Eugénie Grandet, Honoré de Balzac #chronique

Titre Eugénie Grandet
Auteur Honoré de Balzac
Date de la première parution 1833

« - Veille à l’or, mets de l’or devant moi. Eugénie lui étendait des louis sur une table, et il demeurait des heures entières les yeux attachés à ses louis. Ça me réchauffe ! disait-il  »

balzac_grandet.jpg Eugénie Grandet occupe une place à part dans La Comédie humaine. Au XIX ème siècle émerge l’idée de « vie privée, » on a d’ailleurs parlé de «tragédie bourgeoise.» Dans ce roman, Eugénie est une héroïne de l’ombre, écrasée par le despotisme du père.

Une histoire tragiquement banale, puisqu’elle mène une existence de quasi-miséreuse, bien que son père soit richissime. Riche, certes, mais d’une avarice redoutable voire passionnelle. Il a pu acquérir, après la révolution, des vignobles, des métairies et a fait quelques « juteux » héritages. Comme « financièrement parlant monsieur Grandet (tient) du tigre et du boa » il a su faire fructifier ses placements. Eugénie devient un très beau partie malgré un physique plutôt quelconque, une peau couleur de coing et quelques séquelles de la petite vérole. Elle tombe amoureuse de son cousin désargenté et orphelin, Charles. Ils se promettent un amour éternel… Il doit partir faire fortune.

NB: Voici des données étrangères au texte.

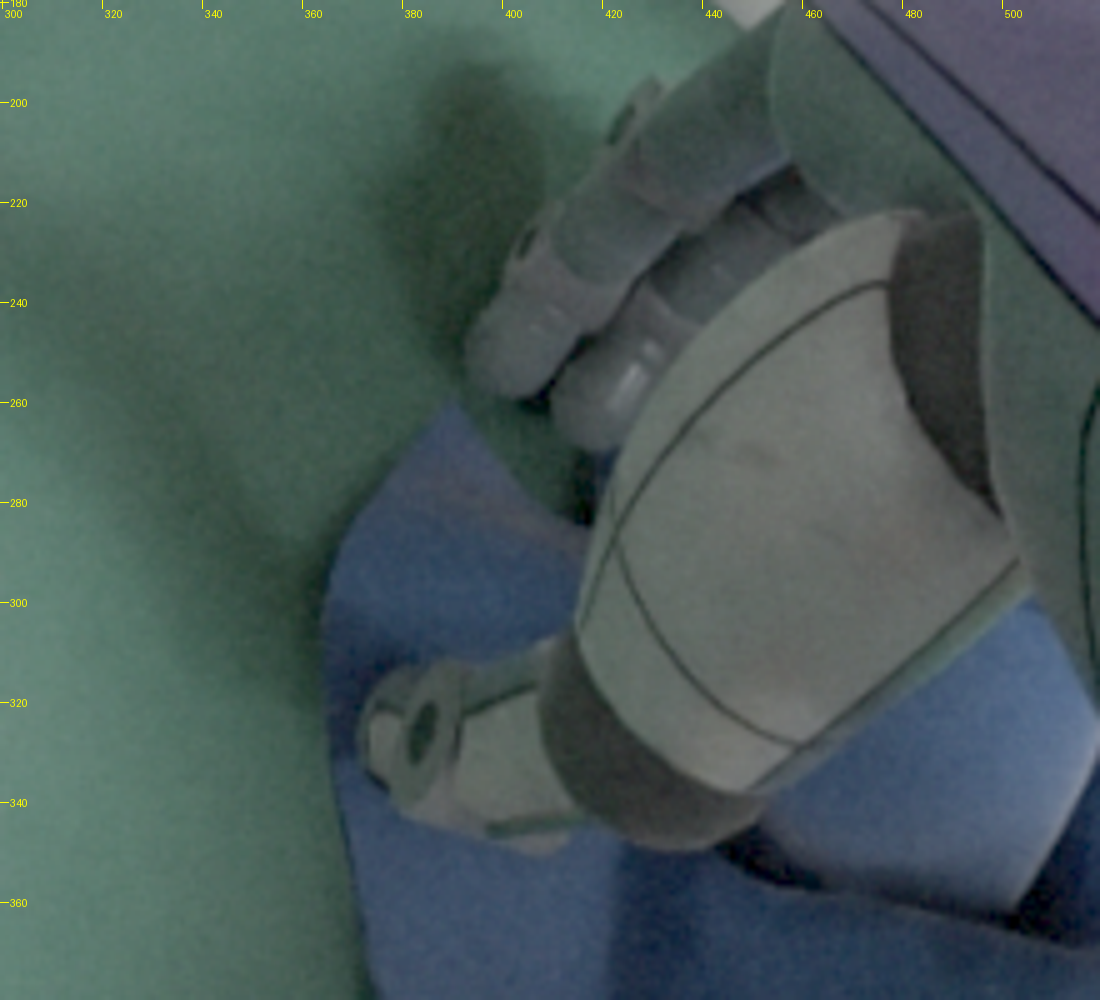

Ce roman évoque les mentalités sous la Restauration Française. Il traite de l’éternel sujet du choix de l’amour et de l’argent, d’une jeune fille élevée - bien plus qu’éduquée - dans l’ignorance. Ce roman, comme souvent dans « La Comédie Humaine », nous relate l’évolution des caractères des protagonistes, la candeur d’Eugénie muée par une perte totale de ses illusions, le jeune dandy ravissant transformé en jeune loup.

J’aime assez l’idée de vous rappeler que Georges Sand a 29 ans lors de la publication d’Eugénie Grandet. Elle rencontre Alfred de Musset, cette année-là. Elle, libre et passionnée, Eugénie, dévote et cloîtrée.